Wendy Rhoades (Maggie Siff) coaches hedge fund manager Bobby Axelrod (Damian Lewis) in the show “Billions.”
3. Your personal and professional life aren’t as separate as you think.
Shull asks her clients about their personal lives in their first session. She’s found that every recurring mistake tied to an insecurity has roots in a person’s biography outside of their professional lives. “Someone’s actual background matters more than anything,” she said.
This is due to what she calls fractal emotions, where patterns develop throughout someone’s life in different manifestations, the same way a fractal is a whole composed of pieces that have the same characteristics as the whole.
Examples: She had a client who had a crisis of confidence in his abilities that mirrored the one he had when he realised he had to give up his sporting career at some point in college; a client who was over-trading would seek out experiences that gave him a feeling of power, the same reason he played rugby; another client who had developed a fight or flight reaction to unexpected movements in the market displayed this in other aspects of his life, built on a childhood where his missionary parents uprooted the family repeatedly.

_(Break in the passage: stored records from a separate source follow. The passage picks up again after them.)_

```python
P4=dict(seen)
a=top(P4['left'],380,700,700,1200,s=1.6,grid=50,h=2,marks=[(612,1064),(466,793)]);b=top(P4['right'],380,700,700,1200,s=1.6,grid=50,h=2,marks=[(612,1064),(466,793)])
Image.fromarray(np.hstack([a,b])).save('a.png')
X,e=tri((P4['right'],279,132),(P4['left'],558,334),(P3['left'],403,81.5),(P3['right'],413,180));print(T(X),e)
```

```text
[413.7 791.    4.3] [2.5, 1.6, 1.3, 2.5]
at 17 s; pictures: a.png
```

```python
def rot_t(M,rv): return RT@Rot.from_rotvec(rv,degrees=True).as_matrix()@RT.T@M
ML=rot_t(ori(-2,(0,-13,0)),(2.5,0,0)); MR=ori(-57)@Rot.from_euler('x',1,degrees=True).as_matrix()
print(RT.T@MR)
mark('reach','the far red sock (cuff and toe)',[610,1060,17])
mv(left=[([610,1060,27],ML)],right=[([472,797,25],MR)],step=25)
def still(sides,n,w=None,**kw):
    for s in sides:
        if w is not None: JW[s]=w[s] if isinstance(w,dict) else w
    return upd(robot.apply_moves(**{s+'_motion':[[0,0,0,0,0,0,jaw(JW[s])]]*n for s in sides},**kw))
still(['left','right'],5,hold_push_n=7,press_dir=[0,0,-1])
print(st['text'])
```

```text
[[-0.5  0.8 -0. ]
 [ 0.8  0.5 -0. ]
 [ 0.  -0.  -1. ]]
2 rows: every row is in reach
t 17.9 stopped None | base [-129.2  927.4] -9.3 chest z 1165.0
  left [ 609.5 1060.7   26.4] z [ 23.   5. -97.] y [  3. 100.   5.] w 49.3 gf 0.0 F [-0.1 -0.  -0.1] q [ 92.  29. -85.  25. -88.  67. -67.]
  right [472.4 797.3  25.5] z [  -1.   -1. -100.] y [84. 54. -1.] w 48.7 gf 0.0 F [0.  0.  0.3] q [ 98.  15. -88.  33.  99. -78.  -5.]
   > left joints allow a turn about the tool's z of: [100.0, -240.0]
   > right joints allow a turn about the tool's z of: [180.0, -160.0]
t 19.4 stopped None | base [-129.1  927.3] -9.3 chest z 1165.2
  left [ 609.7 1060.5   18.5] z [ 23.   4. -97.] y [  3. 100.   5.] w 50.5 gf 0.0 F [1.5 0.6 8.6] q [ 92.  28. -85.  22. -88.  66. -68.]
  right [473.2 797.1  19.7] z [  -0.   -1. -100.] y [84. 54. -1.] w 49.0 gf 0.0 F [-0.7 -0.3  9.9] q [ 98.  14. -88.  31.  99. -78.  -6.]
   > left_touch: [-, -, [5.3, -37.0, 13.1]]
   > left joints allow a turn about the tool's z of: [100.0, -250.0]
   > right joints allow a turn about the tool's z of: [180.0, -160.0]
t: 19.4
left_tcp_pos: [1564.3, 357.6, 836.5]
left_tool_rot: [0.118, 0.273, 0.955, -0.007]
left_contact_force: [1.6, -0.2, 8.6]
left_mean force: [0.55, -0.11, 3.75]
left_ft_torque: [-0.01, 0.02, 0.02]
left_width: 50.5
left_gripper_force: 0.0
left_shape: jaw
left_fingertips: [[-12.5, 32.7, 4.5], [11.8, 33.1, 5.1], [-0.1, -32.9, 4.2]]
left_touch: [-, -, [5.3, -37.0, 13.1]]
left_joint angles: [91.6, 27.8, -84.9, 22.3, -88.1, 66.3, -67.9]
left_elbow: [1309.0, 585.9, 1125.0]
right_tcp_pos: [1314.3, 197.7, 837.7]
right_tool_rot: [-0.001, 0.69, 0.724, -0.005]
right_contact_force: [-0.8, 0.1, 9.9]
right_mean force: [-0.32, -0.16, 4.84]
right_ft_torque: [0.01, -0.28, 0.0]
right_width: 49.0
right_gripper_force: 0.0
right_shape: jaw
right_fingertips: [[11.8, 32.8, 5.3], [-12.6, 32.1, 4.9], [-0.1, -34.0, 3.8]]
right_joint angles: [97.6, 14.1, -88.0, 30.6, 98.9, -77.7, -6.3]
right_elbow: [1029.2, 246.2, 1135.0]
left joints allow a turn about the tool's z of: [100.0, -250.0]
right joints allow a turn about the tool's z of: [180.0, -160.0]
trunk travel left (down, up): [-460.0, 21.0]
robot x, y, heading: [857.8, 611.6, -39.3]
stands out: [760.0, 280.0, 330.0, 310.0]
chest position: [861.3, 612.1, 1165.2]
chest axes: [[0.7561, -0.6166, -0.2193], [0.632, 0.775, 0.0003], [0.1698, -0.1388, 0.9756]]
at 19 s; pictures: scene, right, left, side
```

4. And ignoring your emotions won’t get you anywhere.
Once these feelings are identified, Shull has her clients dive as deeply as possible into them, since she’s found that ignoring or trying to negate these feelings are what cause her clients to continue repeating mistakes.
“These emotions always exist in an iceberg, so you have the stuff you know you feel on the top, about the here and now,” she said. “If you’ve just had a disaster, we’re just going to have the feelings about the disaster. We’re going to be upset and I’m going to help you be upset, which means you’re going to be mad at yourself, you’re going to be mad at the markets, you’re going to be mad with your risk manager, you’re going to feel stupid. I’m going to help you feel all those sh—y things, frankly, that you don’t want to feel. Why? Because you basically have to go through a grieving process.”
The idea is to get her clients feeling these debilitating emotions in the room with her so that they confront them when they’re at their office. When clients can stop hiding from the emotions tied to their weaknesses, they can embrace them and pull the power from them.
5. In fact, choosing the emotions you want will make all the difference.
Then it’s time to replace bad behaviour.
“Everyone else tries to fight behaviour with thoughts,” Shull said, referring to traditional ways of working through a down period. “What works better is to create behaviour through expected feelings.”
She has her clients decide how they want to feel in a given week. She said that actions follow, and stick when the negative emotions clients worked through have been stripped of their control.
“If you consciously exchange future feelings for each other, your chances of doing what you want to do, and having discipline, go wildly up,” she said.
“If you work on the level of feelings, the thoughts take care of themselves.”